Hibernation can be useful on a laptop. You close the lid, the system saves the state of the RAM to the disk, and you pick up where you left off a few hours later. However, it drains the battery.
On a workstation, it’s a different story. Hibernation reserves a hiberfil.sys file on the system drive whose size is equivalent to the total amount of installed RAM. On a machine with 32 GB of RAM, that’s 32 GB of disk space locked up for a feature that no one will ever use.
Another consequence observed in production: updates distributed by an internal WSUS server that require a reboot fail every time. Upon further investigation, you’ll find that after the reboot requested by the update, the uptime counter in Task Manager hasn’t been reset to zero, so the machine hasn’t actually rebooted.

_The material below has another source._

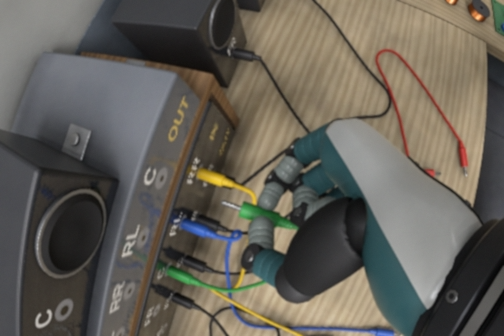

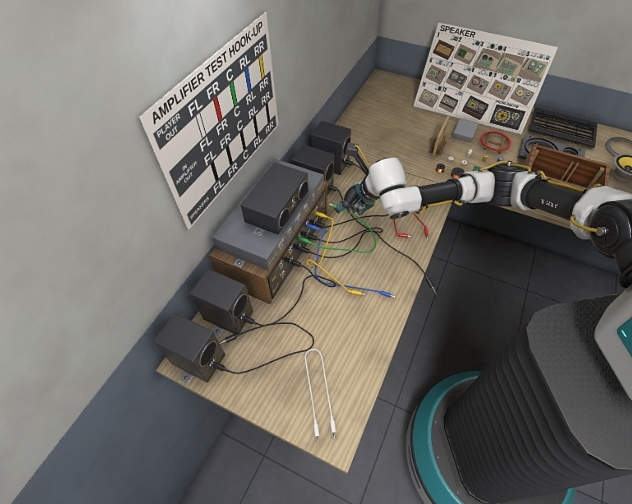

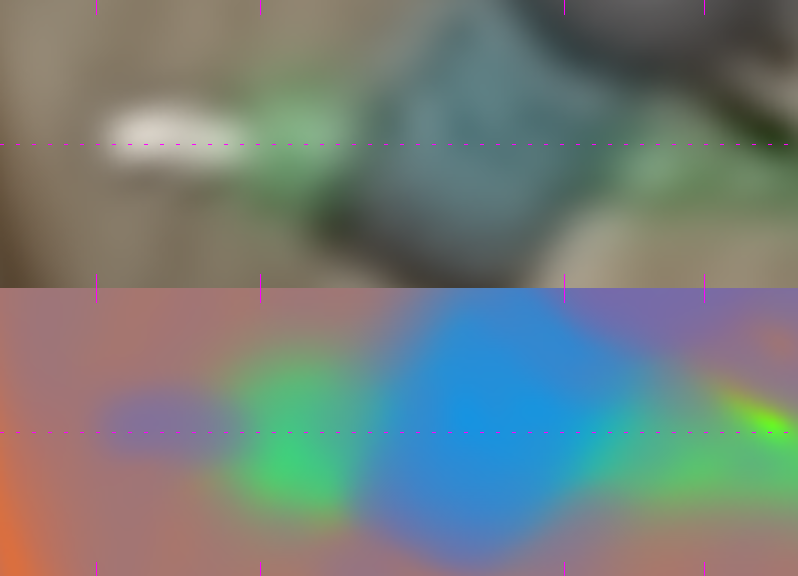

Result: WSUS waits for confirmation of the reboot; the machine reports "reboot complete" but technically it hasn’t, and certain multi-stage updates (particularly cumulative updates and kernel security updates) remain stuck indefinitely.
The command powercfg /hibernate off resolves the issue on a single machine. A GPO resolves it across the entire fleet.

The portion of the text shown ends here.